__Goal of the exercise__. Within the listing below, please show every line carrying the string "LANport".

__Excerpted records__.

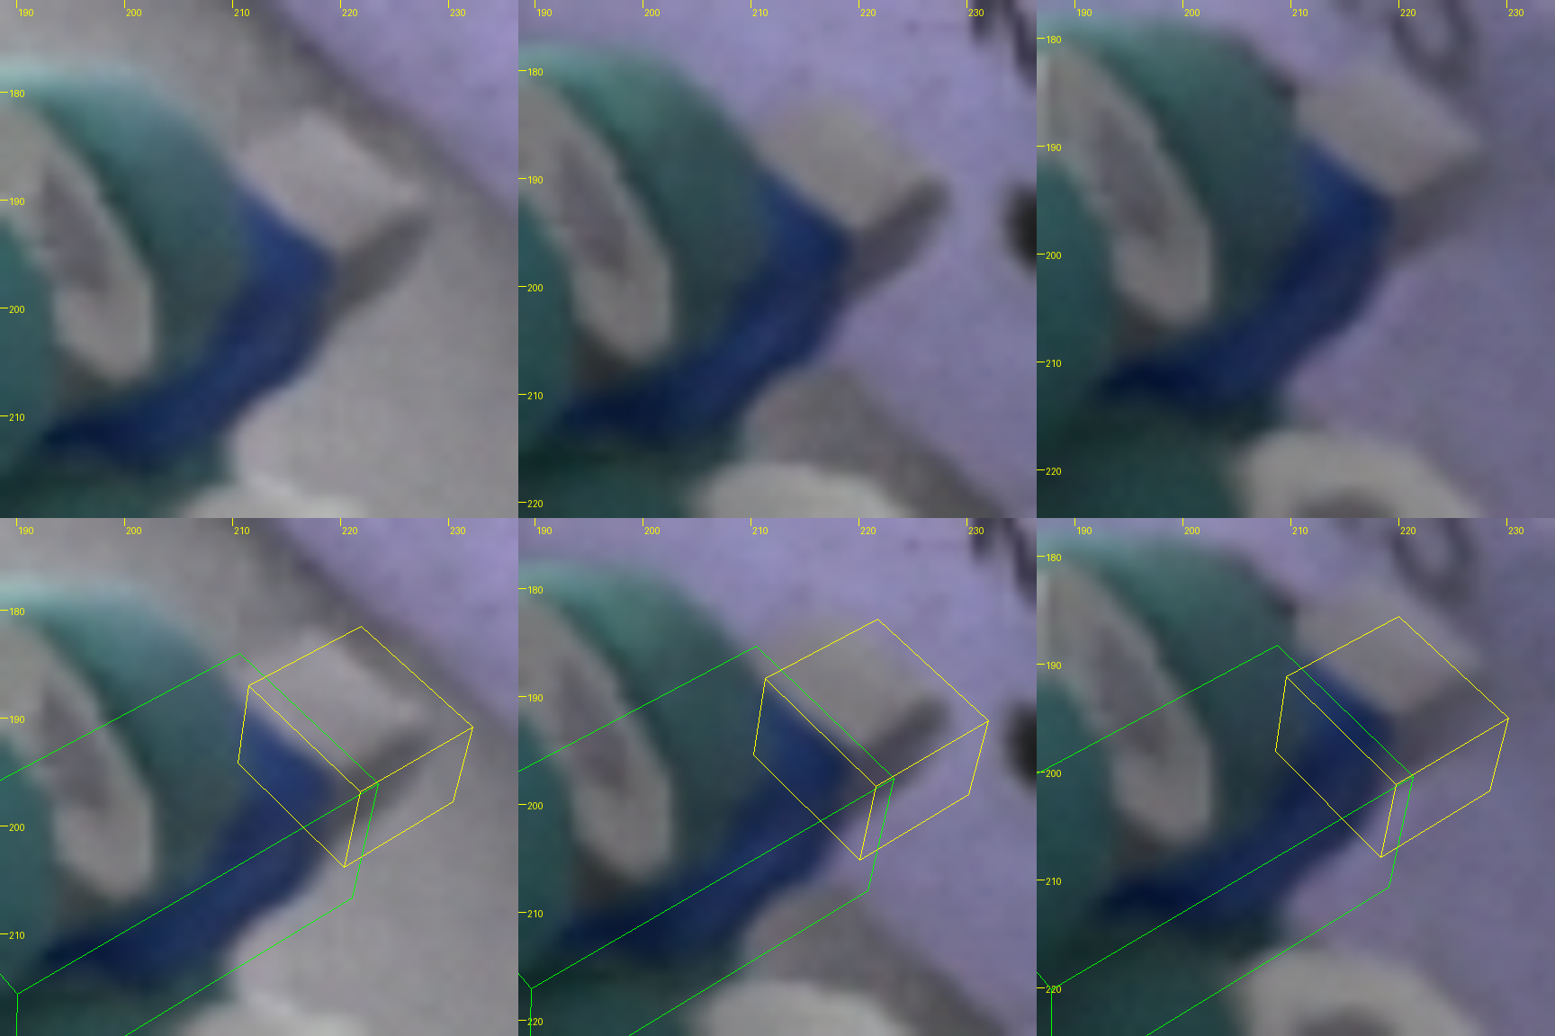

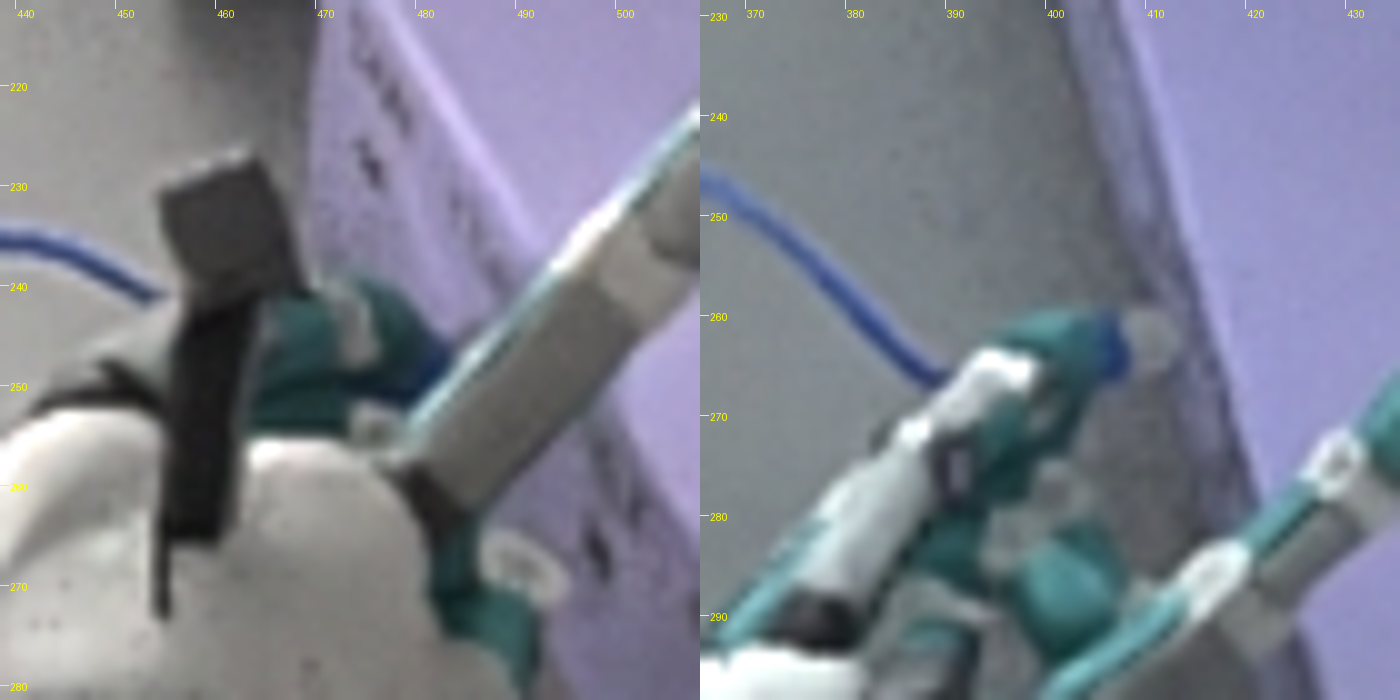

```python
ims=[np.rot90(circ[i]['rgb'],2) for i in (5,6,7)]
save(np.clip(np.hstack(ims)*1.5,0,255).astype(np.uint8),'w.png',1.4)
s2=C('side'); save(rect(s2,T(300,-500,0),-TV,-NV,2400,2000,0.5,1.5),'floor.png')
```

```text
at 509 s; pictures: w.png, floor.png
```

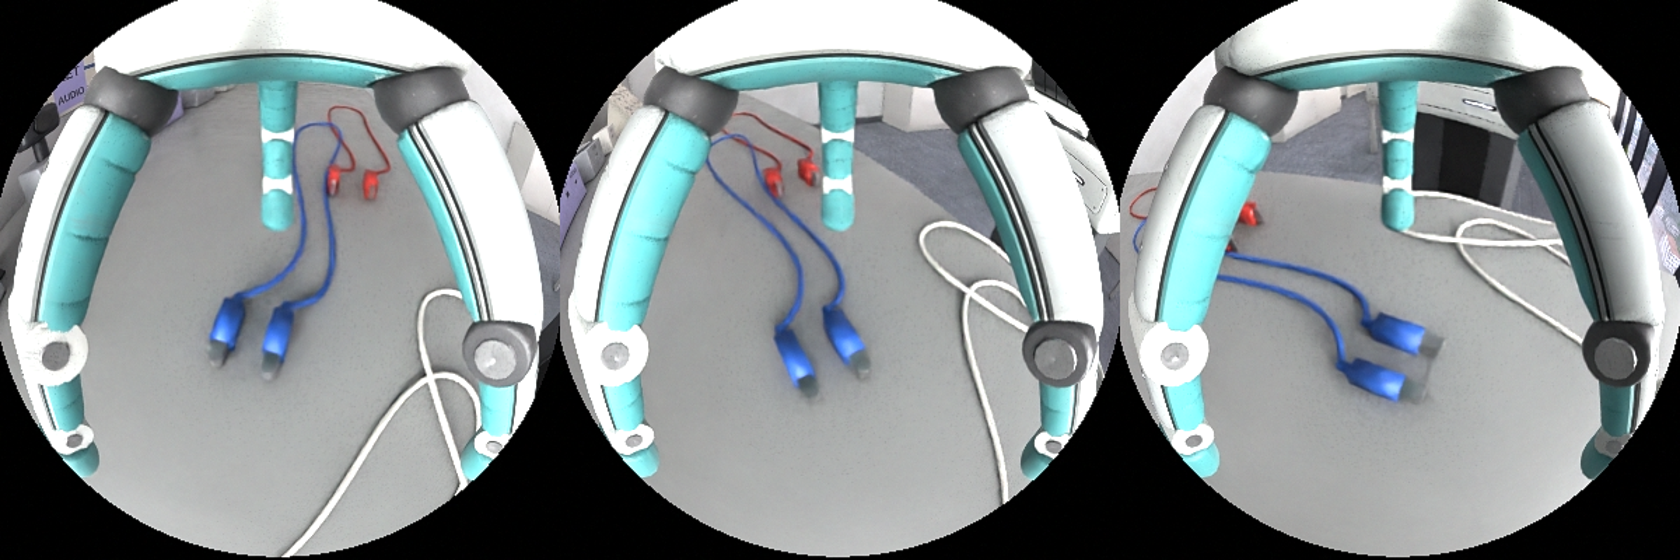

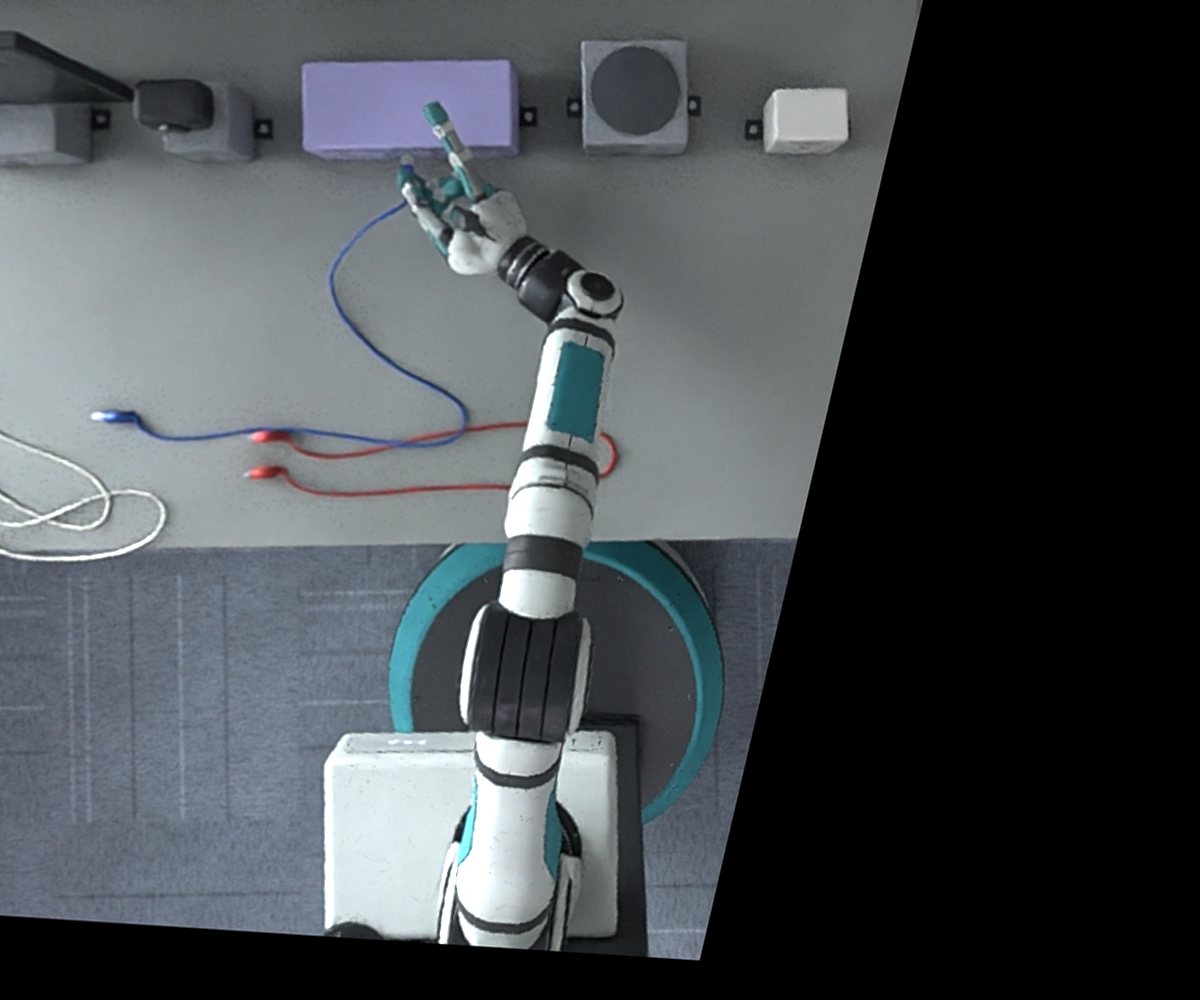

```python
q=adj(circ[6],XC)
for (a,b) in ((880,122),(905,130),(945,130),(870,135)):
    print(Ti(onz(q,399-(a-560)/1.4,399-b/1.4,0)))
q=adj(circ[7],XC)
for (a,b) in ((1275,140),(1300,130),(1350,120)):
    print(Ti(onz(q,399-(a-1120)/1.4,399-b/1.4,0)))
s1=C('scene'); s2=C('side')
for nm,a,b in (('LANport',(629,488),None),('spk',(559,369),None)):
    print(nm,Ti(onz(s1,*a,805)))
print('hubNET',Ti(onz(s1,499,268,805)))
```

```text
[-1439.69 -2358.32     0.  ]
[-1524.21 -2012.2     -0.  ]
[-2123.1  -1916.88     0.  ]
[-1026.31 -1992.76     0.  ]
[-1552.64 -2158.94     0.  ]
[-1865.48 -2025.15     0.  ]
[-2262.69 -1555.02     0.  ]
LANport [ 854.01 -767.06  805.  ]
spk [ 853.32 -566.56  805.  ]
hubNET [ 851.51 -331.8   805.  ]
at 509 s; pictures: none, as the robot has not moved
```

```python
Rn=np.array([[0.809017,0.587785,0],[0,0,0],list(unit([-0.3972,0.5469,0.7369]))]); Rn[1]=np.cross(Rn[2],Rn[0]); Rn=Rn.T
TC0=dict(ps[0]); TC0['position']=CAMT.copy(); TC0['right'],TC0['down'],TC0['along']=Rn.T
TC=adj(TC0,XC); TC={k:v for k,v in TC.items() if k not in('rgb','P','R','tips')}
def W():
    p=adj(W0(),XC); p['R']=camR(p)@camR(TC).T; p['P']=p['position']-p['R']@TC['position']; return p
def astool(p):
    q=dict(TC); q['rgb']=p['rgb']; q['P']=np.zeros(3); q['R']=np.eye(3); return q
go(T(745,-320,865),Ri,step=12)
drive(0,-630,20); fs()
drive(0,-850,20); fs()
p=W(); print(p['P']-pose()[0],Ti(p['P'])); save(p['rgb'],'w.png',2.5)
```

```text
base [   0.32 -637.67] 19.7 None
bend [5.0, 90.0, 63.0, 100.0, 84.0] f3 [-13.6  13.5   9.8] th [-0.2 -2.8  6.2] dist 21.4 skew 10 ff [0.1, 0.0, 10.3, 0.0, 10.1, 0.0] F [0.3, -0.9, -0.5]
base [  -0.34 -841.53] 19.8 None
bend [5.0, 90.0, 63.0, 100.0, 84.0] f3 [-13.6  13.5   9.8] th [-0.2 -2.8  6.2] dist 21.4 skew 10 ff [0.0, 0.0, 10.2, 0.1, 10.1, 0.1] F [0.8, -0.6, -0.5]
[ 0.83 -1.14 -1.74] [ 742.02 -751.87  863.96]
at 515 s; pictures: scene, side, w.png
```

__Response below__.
for nm,a,b in (('LANport',(629,488),None),('spk',(559,369),None)):
LANport [ 854.01 -767.06  805.  ]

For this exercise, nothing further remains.